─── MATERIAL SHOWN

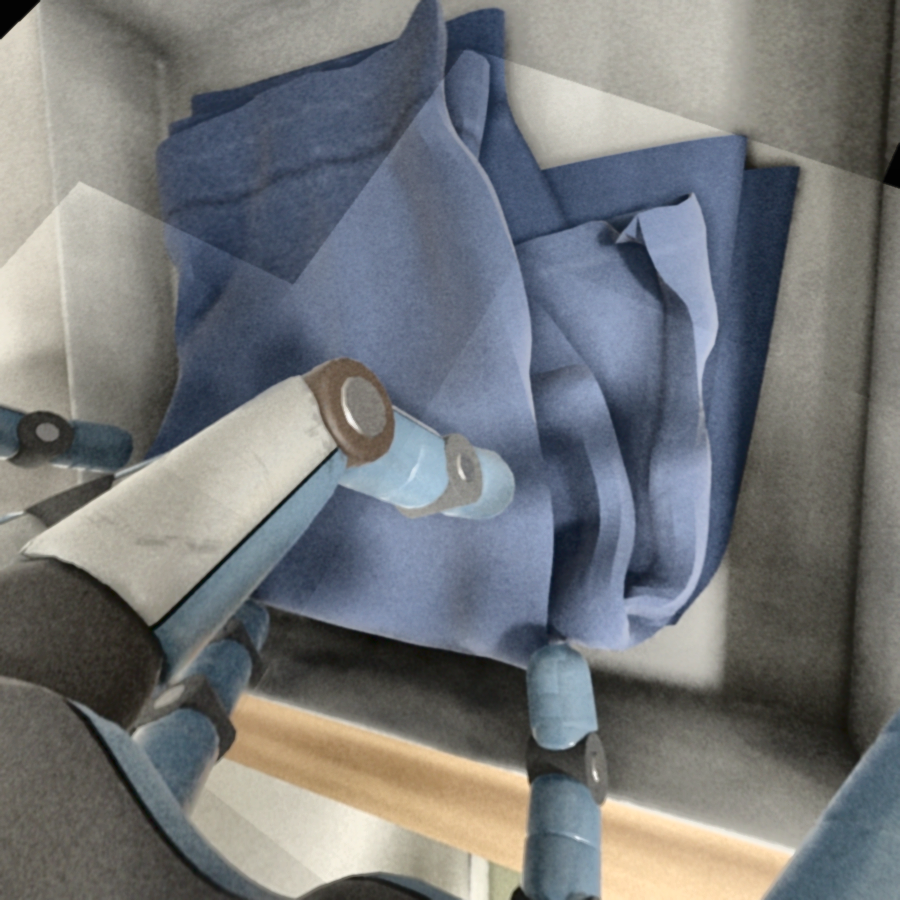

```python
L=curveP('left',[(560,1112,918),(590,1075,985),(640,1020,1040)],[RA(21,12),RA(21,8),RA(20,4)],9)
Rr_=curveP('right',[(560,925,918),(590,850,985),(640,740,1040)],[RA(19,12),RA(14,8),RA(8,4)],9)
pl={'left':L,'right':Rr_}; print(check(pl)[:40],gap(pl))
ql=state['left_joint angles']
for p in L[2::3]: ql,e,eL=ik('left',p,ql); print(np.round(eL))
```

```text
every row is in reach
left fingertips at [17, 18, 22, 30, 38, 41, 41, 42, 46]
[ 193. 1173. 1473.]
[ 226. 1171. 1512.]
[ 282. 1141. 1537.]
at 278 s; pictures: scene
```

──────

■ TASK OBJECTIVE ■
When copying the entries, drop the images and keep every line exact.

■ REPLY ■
```python
L=curveP('left',[(560,1112,918),(590,1075,985),(640,1020,1040)],[RA(21,12),RA(21,8),RA(20,4)],9)
Rr_=curveP('right',[(560,925,918),(590,850,985),(640,740,1040)],[RA(19,12),RA(14,8),RA(8,4)],9)
pl={'left':L,'right':Rr_}; print(check(pl)[:40],gap(pl))
ql=state['left_joint angles']
for p in L[2::3]: ql,e,eL=ik('left',p,ql); print(np.round(eL))
```

```text
every row is in reach
left fingertips at [17, 18, 22, 30, 38, 41, 41, 42, 46]
[ 193. 1173. 1473.]
[ 226. 1171. 1512.]
[ 282. 1141. 1537.]
at 278 s; pictures: scene
```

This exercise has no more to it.